The Work of Eaton.—Amos Eaton, after traveling 10,000 miles and completing his Erie Canal Report in 1824, “reviewed the whole line several times,” and published in 1828 in the Journal (14, 145) a paper on Geological Nomenclature, Classes of Rocks, etc. The broader classification is the Wernerian one of Primitive, Transition, and Secondary classes. Under the first two he has fossiliferous early Paleozoic formations, but does not know it, because he pays no attention anywhere to the detail of the entombed fossils, and all of his Secondary is what we now call Paleozoic. The correlations of the latter are faulty throughout.
Then came his paper of 1830, Geological Prodromus (17, 63), in which he says: “I intend to demonstrate ... that all geological strata are arranged in five analogous series; and that each series consists of three formations; viz., the Carboniferous [meaning mud-stones], Quartzose, and Calcareous.” We seem to see here expressed for the first time the idea of “cycles of sedimentation,” but Eaton does not emphasize this idea, and the localities given for each “formation” of “analogous series” demonstrate beyond a doubt that he did not have a sedimentary sequence.
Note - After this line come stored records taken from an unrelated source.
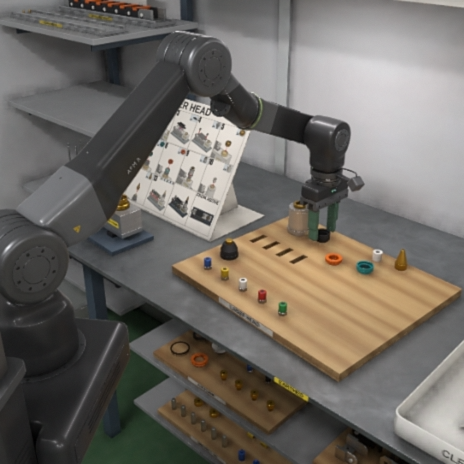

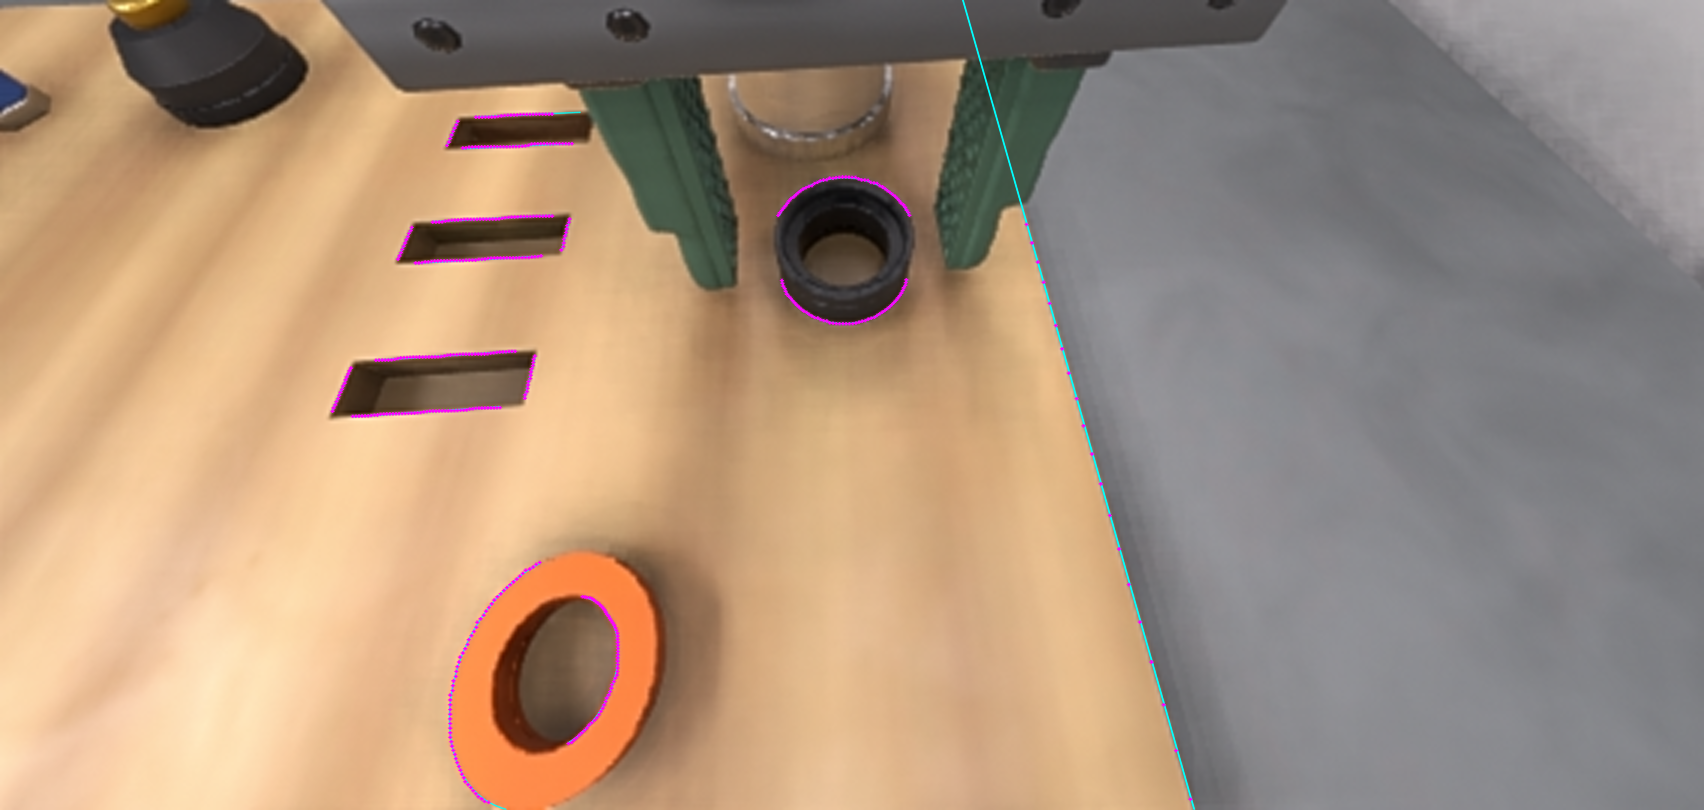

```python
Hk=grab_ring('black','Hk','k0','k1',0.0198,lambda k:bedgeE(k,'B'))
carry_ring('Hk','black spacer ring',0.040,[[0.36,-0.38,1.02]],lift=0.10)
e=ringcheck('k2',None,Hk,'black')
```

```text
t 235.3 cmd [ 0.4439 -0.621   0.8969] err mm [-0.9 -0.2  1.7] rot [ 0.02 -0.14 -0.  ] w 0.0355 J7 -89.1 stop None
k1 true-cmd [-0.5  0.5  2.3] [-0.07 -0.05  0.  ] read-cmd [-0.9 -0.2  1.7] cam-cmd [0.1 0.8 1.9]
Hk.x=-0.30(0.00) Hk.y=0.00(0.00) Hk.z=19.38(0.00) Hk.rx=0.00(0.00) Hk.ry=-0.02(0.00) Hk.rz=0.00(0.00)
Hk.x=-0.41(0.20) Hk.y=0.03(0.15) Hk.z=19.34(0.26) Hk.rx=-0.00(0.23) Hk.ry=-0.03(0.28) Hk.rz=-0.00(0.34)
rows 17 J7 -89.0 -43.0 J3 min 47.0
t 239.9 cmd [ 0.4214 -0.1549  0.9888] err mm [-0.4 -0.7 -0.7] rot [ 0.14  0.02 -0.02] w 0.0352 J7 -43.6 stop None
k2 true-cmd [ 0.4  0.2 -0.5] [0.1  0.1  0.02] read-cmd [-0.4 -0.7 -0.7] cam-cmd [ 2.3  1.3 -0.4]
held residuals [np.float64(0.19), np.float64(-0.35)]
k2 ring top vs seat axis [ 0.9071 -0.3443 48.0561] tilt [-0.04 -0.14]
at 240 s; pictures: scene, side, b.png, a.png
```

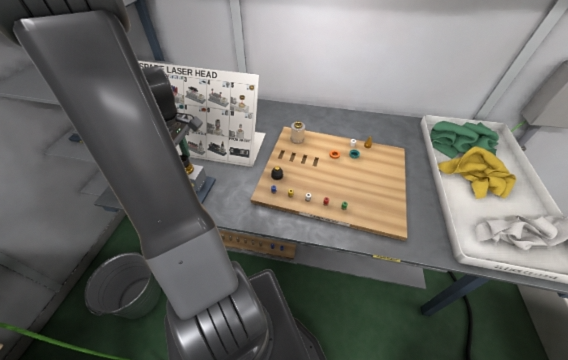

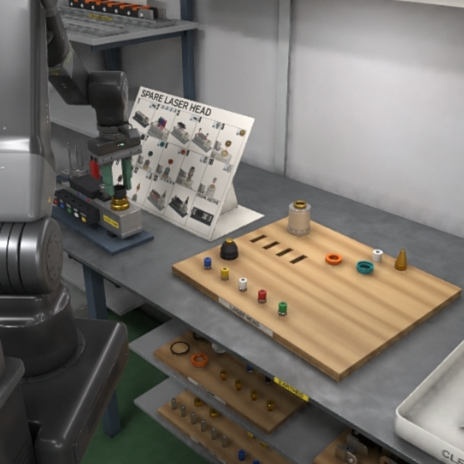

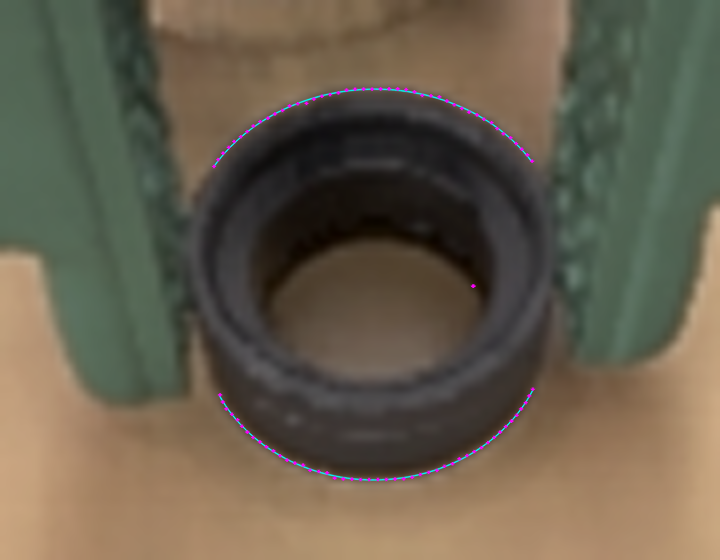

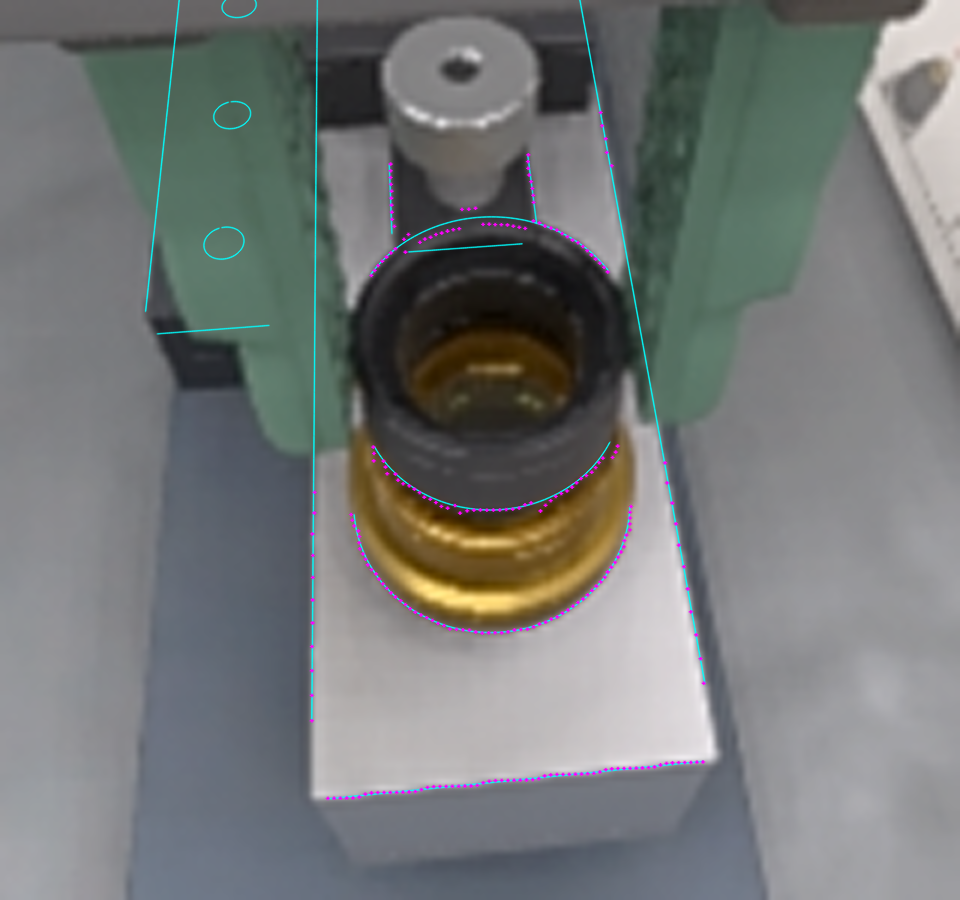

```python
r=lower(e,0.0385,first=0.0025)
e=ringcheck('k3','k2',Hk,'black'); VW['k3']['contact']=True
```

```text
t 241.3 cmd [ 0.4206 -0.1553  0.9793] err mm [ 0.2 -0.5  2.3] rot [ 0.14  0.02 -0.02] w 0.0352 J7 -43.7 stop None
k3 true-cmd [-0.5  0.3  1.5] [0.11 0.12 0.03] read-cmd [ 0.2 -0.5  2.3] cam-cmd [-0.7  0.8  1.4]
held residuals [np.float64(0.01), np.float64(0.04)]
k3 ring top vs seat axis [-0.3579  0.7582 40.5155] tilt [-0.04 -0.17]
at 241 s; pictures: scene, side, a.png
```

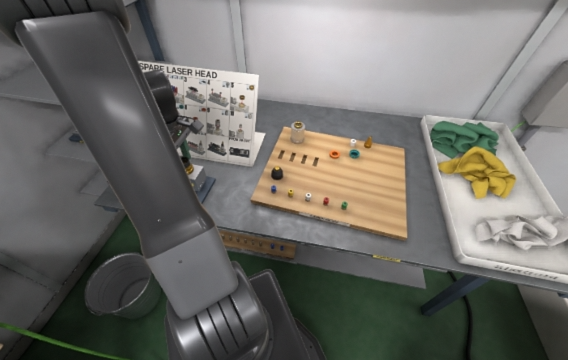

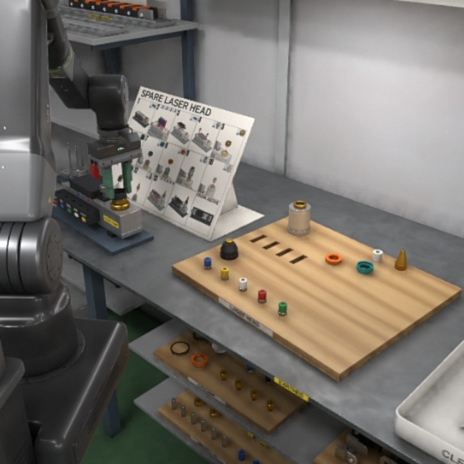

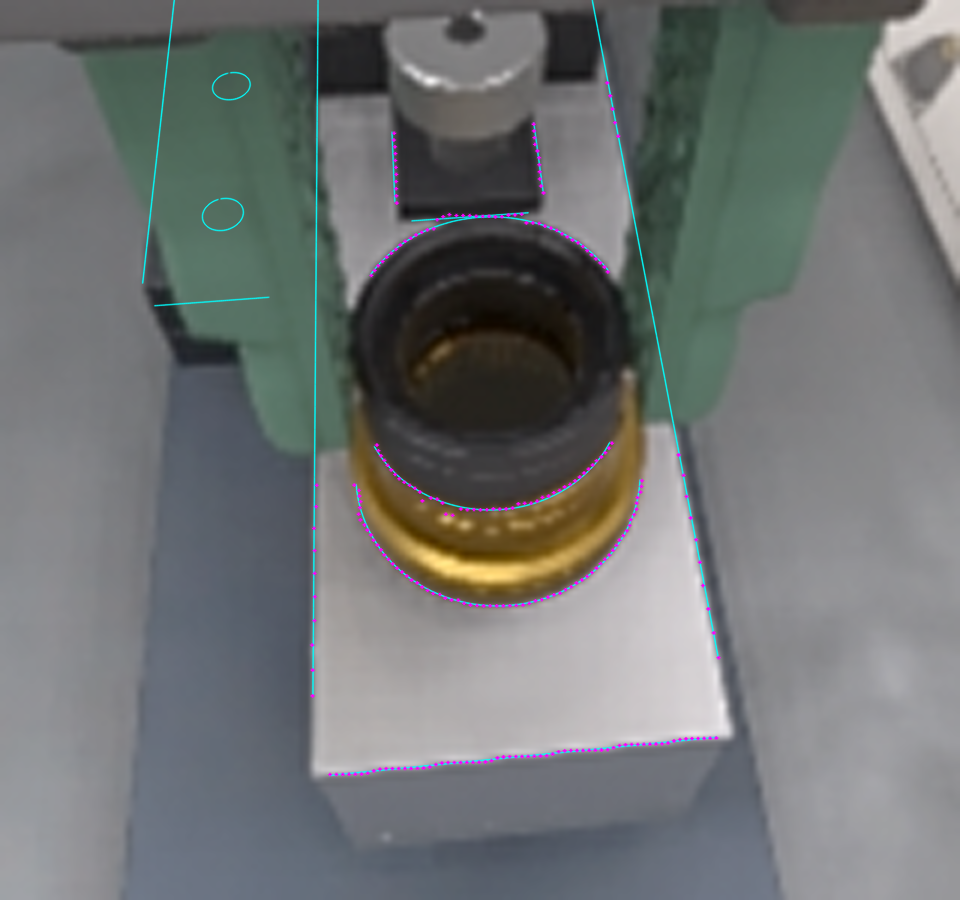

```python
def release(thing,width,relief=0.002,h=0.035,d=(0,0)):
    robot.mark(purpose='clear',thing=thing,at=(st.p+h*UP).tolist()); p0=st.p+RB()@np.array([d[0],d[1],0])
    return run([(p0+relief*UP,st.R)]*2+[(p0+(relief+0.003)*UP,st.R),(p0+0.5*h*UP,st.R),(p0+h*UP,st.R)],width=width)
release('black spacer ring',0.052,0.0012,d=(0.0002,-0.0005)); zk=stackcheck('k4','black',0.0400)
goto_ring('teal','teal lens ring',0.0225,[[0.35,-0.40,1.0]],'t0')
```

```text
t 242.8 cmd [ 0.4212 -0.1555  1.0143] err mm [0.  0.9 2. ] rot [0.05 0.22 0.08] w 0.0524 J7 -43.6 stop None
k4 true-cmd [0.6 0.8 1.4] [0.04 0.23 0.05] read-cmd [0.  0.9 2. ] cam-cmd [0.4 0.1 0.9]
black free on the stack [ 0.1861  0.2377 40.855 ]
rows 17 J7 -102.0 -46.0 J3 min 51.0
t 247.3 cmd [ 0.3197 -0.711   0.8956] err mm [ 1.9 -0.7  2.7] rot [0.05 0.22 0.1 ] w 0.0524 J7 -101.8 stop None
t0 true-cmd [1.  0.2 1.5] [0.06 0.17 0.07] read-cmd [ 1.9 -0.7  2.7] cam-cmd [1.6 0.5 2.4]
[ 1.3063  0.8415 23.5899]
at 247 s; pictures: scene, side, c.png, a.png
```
The whole is simply a jumble of unrelated formations that happen to agree more or less in their physical characters.
“I intend to demonstrate,” he says further, “that the detritus of New Jersey, embracing the marle, which contains those remarkable fossil relics, is antediluvial, or the genuine Tertiary formation.” This correlation had been clearly shown by Finch in 1824 (7, 31) and yet both are in error in that they do not distinguish the included Cretaceous marls and greensands as something apart from the Tertiary.